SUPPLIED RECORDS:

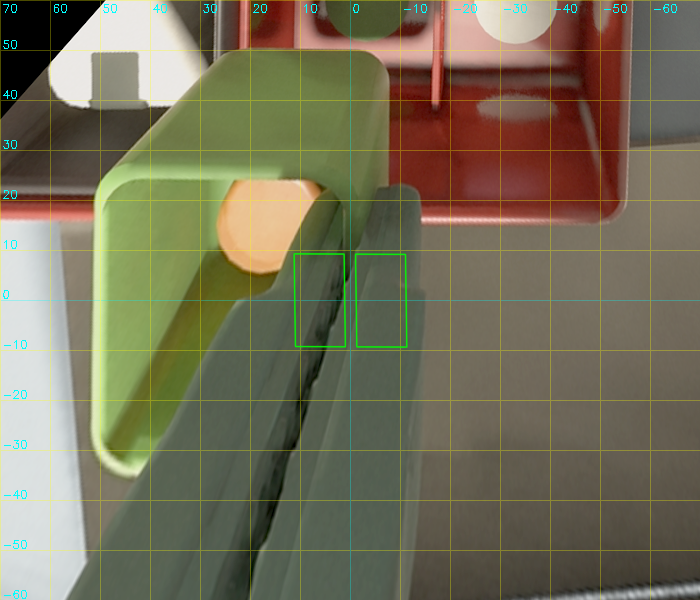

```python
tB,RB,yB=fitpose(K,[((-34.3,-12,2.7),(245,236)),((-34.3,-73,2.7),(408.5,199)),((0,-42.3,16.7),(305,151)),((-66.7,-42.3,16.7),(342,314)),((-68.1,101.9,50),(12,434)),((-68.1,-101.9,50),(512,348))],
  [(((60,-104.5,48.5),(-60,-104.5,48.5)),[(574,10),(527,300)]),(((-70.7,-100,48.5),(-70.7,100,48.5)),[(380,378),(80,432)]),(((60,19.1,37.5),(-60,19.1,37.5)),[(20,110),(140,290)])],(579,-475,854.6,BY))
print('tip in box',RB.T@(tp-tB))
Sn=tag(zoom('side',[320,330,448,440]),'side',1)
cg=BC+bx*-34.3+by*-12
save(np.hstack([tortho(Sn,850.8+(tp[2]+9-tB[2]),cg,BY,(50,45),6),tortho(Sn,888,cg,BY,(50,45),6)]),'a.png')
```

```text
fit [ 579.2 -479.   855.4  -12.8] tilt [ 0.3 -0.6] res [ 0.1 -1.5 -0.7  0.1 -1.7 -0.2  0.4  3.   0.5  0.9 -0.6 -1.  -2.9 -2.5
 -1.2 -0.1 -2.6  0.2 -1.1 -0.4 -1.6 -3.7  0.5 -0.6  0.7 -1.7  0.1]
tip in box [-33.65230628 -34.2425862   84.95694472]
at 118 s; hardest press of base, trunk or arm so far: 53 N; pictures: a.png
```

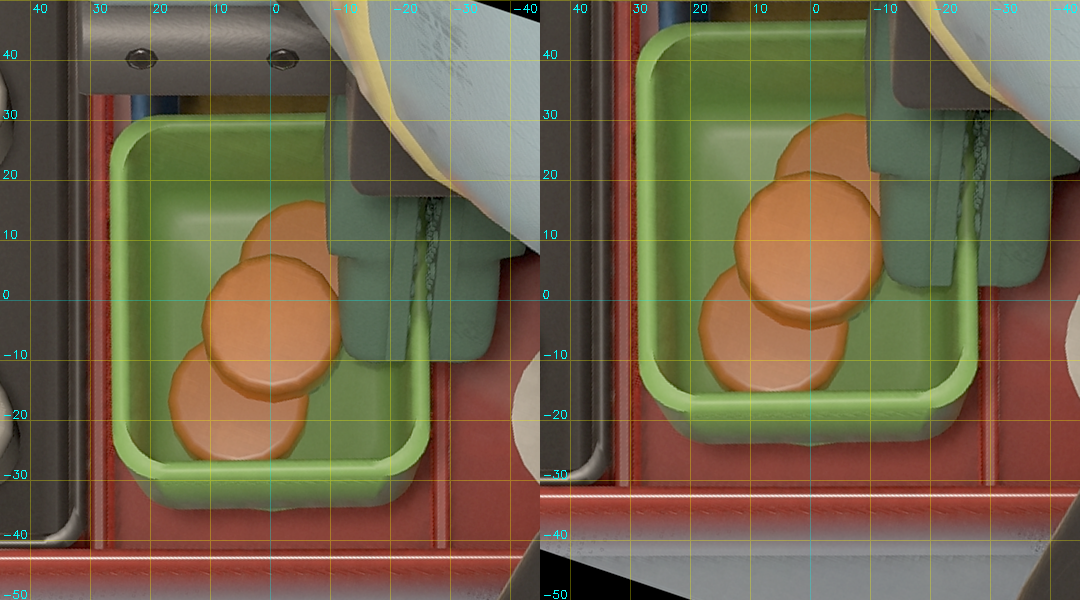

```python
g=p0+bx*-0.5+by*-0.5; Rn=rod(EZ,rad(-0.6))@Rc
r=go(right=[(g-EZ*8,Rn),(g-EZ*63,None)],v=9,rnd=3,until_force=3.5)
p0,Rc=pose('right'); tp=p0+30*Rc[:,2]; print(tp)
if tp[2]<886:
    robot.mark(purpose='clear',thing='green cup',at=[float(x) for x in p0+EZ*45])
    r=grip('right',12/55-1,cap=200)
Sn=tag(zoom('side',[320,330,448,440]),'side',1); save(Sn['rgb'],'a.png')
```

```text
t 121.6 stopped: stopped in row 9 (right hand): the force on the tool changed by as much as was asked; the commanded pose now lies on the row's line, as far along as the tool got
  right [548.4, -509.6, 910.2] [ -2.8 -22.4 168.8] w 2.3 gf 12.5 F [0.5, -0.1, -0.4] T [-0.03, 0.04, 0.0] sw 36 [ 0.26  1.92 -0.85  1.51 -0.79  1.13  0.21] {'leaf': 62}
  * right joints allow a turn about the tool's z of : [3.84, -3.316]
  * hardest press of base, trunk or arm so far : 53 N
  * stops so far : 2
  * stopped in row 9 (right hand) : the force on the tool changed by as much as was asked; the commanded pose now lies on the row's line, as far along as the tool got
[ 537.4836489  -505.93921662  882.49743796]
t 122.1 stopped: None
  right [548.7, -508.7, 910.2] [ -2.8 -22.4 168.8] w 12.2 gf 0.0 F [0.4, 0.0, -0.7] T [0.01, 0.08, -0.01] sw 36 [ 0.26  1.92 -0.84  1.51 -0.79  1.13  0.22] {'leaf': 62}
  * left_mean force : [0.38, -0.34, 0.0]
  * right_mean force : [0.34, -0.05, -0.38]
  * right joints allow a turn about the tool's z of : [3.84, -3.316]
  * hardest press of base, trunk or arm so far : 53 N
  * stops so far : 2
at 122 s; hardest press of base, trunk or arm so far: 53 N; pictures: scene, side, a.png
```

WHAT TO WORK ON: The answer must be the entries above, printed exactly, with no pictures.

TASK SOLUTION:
```python
tB,RB,yB=fitpose(K,[((-34.3,-12,2.7),(245,236)),((-34.3,-73,2.7),(408.5,199)),((0,-42.3,16.7),(305,151)),((-66.7,-42.3,16.7),(342,314)),((-68.1,101.9,50),(12,434)),((-68.1,-101.9,50),(512,348))],
  [(((60,-104.5,48.5),(-60,-104.5,48.5)),[(574,10),(527,300)]),(((-70.7,-100,48.5),(-70.7,100,48.5)),[(380,378),(80,432)]),(((60,19.1,37.5),(-60,19.1,37.5)),[(20,110),(140,290)])],(579,-475,854.6,BY))
print('tip in box',RB.T@(tp-tB))
Sn=tag(zoom('side',[320,330,448,440]),'side',1)
cg=BC+bx*-34.3+by*-12
save(np.hstack([tortho(Sn,850.8+(tp[2]+9-tB[2]),cg,BY,(50,45),6),tortho(Sn,888,cg,BY,(50,45),6)]),'a.png')
```

```text
fit [ 579.2 -479.   855.4  -12.8] tilt [ 0.3 -0.6] res [ 0.1 -1.5 -0.7  0.1 -1.7 -0.2  0.4  3.   0.5  0.9 -0.6 -1.  -2.9 -2.5
 -1.2 -0.1 -2.6  0.2 -1.1 -0.4 -1.6 -3.7  0.5 -0.6  0.7 -1.7  0.1]
tip in box [-33.65230628 -34.2425862   84.95694472]
at 118 s; hardest press of base, trunk or arm so far: 53 N; pictures: a.png
```


```python
g=p0+bx*-0.5+by*-0.5; Rn=rod(EZ,rad(-0.6))@Rc
r=go(right=[(g-EZ*8,Rn),(g-EZ*63,None)],v=9,rnd=3,until_force=3.5)
p0,Rc=pose('right'); tp=p0+30*Rc[:,2]; print(tp)
if tp[2]<886:
    robot.mark(purpose='clear',thing='green cup',at=[float(x) for x in p0+EZ*45])
    r=grip('right',12/55-1,cap=200)
Sn=tag(zoom('side',[320,330,448,440]),'side',1); save(Sn['rgb'],'a.png')
```

```text
t 121.6 stopped: stopped in row 9 (right hand): the force on the tool changed by as much as was asked; the commanded pose now lies on the row's line, as far along as the tool got
  right [548.4, -509.6, 910.2] [ -2.8 -22.4 168.8] w 2.3 gf 12.5 F [0.5, -0.1, -0.4] T [-0.03, 0.04, 0.0] sw 36 [ 0.26  1.92 -0.85  1.51 -0.79  1.13  0.21] {'leaf': 62}
  * right joints allow a turn about the tool's z of : [3.84, -3.316]
  * hardest press of base, trunk or arm so far : 53 N
  * stops so far : 2
  * stopped in row 9 (right hand) : the force on the tool changed by as much as was asked; the commanded pose now lies on the row's line, as far along as the tool got
[ 537.4836489  -505.93921662  882.49743796]
t 122.1 stopped: None
  right [548.7, -508.7, 910.2] [ -2.8 -22.4 168.8] w 12.2 gf 0.0 F [0.4, 0.0, -0.7] T [0.01, 0.08, -0.01] sw 36 [ 0.26  1.92 -0.84  1.51 -0.79  1.13  0.22] {'leaf': 62}
  * left_mean force : [0.38, -0.34, 0.0]
  * right_mean force : [0.34, -0.05, -0.38]
  * right joints allow a turn about the tool's z of : [3.84, -3.316]
  * hardest press of base, trunk or arm so far : 53 N
  * stops so far : 2
at 122 s; hardest press of base, trunk or arm so far: 53 N; pictures: scene, side, a.png
```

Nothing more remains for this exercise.